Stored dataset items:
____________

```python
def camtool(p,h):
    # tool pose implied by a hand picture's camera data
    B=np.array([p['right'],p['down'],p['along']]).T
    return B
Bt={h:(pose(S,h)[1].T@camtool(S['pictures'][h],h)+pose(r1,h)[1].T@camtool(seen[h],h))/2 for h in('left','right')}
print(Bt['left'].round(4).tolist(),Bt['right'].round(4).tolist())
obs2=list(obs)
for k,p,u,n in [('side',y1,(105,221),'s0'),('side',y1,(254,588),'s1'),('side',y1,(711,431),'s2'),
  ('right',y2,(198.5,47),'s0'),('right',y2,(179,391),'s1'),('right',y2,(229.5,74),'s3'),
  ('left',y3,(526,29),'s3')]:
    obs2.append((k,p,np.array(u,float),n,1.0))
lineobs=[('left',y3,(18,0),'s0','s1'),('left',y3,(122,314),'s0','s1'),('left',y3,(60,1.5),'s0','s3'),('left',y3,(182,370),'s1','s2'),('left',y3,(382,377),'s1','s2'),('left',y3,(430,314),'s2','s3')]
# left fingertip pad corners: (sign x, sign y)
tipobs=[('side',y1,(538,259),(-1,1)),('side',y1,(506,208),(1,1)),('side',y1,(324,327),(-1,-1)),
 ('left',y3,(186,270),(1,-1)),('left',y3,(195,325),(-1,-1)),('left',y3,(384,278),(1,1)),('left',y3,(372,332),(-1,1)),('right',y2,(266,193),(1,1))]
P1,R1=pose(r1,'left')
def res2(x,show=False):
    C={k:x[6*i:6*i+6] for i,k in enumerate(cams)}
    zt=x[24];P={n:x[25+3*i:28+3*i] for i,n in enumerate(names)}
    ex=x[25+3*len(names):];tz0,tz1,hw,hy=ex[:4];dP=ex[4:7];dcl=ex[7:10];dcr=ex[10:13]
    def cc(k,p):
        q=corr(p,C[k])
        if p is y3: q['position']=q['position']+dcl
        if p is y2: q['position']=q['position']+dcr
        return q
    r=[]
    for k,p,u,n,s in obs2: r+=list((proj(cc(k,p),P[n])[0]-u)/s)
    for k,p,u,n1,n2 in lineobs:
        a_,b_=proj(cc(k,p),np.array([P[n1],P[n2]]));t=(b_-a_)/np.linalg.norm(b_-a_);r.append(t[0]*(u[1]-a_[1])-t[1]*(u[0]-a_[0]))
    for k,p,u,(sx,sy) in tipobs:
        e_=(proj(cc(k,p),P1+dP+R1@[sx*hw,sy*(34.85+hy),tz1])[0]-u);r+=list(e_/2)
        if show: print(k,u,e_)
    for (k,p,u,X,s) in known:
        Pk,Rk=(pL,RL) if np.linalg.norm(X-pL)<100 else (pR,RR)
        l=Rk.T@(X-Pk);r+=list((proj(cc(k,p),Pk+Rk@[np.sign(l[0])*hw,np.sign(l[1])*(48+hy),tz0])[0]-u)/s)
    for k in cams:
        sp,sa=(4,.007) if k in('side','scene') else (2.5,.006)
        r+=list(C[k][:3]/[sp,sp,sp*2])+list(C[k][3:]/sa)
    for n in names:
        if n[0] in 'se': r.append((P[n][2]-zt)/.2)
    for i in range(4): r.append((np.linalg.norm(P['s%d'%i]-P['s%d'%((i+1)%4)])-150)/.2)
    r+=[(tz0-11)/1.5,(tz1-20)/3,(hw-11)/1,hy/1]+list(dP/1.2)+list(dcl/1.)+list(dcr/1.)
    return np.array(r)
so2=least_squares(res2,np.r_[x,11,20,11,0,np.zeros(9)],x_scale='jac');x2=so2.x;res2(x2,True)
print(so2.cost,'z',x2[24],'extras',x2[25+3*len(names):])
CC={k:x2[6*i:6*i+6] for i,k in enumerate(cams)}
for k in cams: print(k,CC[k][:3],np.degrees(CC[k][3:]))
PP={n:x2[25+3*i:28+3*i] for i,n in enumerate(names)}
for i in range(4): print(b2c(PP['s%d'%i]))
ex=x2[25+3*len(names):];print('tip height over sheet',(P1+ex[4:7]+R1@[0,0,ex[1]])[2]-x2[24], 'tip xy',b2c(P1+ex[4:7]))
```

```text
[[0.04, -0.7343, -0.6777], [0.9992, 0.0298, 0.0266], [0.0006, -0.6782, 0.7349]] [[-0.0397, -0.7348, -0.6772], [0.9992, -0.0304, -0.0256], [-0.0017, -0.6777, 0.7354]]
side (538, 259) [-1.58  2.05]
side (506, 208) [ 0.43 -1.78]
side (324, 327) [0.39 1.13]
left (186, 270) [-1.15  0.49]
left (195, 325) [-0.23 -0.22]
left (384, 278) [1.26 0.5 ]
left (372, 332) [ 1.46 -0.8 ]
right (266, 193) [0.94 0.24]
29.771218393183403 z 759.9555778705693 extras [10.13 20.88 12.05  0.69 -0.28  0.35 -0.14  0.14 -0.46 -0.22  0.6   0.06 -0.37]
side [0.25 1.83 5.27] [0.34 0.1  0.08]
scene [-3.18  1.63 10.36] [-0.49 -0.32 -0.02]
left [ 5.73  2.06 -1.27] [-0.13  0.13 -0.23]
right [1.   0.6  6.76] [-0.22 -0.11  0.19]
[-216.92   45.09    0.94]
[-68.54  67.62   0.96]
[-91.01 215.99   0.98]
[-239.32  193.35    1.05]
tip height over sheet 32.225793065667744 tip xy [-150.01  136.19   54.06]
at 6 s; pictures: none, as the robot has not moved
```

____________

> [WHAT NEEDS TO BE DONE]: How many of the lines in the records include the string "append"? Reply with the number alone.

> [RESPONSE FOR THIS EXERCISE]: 4